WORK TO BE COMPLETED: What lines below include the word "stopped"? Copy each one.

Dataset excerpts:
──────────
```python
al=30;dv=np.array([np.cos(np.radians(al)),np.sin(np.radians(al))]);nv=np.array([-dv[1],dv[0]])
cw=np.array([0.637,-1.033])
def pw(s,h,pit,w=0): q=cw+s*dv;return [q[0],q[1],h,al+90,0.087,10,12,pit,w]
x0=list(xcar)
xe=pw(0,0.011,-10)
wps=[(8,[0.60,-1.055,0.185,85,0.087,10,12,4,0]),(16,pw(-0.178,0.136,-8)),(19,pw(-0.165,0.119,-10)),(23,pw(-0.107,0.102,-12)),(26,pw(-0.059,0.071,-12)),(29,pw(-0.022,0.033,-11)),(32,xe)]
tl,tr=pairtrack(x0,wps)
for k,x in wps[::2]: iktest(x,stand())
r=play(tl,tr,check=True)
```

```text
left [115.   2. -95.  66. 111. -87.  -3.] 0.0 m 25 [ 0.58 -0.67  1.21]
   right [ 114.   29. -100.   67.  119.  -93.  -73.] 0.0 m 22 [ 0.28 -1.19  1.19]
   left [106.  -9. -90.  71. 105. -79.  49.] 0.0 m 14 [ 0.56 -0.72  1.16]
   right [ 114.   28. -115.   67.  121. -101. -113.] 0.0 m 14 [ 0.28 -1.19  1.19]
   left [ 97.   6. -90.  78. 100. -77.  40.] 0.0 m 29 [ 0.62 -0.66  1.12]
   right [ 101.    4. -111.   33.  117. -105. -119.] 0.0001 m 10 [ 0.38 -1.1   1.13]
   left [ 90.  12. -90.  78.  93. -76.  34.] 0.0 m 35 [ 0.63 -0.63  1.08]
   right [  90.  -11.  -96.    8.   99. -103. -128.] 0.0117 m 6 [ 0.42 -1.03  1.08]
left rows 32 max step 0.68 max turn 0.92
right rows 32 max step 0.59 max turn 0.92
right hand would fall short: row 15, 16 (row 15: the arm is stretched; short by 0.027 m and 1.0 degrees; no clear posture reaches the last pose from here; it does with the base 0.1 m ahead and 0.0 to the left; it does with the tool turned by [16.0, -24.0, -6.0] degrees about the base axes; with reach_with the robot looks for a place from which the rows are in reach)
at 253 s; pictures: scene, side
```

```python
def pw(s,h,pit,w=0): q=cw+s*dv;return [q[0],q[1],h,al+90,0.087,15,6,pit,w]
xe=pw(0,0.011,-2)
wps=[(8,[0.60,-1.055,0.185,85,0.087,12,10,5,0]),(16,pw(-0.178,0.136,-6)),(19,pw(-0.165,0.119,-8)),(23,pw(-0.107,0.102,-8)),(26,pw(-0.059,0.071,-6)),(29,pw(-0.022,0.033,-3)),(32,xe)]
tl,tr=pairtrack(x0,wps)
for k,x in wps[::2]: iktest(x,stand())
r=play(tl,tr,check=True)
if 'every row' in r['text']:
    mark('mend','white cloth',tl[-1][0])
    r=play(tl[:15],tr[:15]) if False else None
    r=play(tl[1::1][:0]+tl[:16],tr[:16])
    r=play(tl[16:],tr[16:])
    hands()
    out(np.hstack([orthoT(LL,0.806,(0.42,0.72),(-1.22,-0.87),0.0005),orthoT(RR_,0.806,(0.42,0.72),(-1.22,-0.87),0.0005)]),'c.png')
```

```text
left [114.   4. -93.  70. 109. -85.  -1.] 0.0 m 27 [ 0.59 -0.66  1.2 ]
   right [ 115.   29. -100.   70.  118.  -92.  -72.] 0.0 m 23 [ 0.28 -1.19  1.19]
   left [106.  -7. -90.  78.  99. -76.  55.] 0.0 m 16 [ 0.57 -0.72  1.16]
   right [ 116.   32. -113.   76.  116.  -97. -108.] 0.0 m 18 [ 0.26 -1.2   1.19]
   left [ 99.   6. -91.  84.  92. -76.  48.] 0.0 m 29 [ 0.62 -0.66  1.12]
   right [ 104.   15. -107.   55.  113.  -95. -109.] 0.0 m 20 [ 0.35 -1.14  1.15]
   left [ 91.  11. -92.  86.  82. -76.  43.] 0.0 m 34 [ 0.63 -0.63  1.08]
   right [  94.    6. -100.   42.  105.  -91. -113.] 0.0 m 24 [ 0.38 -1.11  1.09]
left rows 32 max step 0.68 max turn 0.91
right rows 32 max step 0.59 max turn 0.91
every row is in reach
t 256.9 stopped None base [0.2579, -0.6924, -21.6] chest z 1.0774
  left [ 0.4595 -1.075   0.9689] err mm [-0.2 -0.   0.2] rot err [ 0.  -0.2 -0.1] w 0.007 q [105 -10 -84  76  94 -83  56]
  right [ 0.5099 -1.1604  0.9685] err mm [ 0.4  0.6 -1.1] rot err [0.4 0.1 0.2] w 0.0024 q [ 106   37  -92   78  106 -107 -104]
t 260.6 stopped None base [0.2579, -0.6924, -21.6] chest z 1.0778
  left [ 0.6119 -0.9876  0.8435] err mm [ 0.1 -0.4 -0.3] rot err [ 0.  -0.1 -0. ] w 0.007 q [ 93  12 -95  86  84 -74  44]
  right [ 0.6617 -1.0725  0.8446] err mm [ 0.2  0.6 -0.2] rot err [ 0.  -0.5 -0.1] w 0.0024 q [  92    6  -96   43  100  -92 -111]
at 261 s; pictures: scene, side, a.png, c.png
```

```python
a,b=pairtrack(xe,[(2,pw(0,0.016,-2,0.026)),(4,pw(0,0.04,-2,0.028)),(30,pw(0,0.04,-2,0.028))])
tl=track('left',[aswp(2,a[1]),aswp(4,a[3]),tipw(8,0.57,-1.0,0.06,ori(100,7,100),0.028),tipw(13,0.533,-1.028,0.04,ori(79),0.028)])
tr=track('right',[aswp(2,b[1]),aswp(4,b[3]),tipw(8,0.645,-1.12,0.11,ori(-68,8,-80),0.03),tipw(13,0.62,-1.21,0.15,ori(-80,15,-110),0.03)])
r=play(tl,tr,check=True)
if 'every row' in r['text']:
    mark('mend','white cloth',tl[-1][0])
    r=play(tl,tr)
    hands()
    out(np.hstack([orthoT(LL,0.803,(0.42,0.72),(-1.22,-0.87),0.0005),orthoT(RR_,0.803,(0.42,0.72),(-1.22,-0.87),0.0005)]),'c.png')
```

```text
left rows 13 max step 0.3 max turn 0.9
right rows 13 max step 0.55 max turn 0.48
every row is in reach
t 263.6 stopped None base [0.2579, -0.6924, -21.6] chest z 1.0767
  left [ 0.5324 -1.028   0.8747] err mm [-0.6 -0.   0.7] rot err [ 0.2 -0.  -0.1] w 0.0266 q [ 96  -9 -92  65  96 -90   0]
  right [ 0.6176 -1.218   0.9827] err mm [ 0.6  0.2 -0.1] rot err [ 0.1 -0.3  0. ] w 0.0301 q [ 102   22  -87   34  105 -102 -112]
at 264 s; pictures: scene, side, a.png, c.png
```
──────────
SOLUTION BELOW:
t 256.9 stopped None base [0.2579, -0.6924, -21.6] chest z 1.0774
t 260.6 stopped None base [0.2579, -0.6924, -21.6] chest z 1.0778
t 263.6 stopped None base [0.2579, -0.6924, -21.6] chest z 1.0767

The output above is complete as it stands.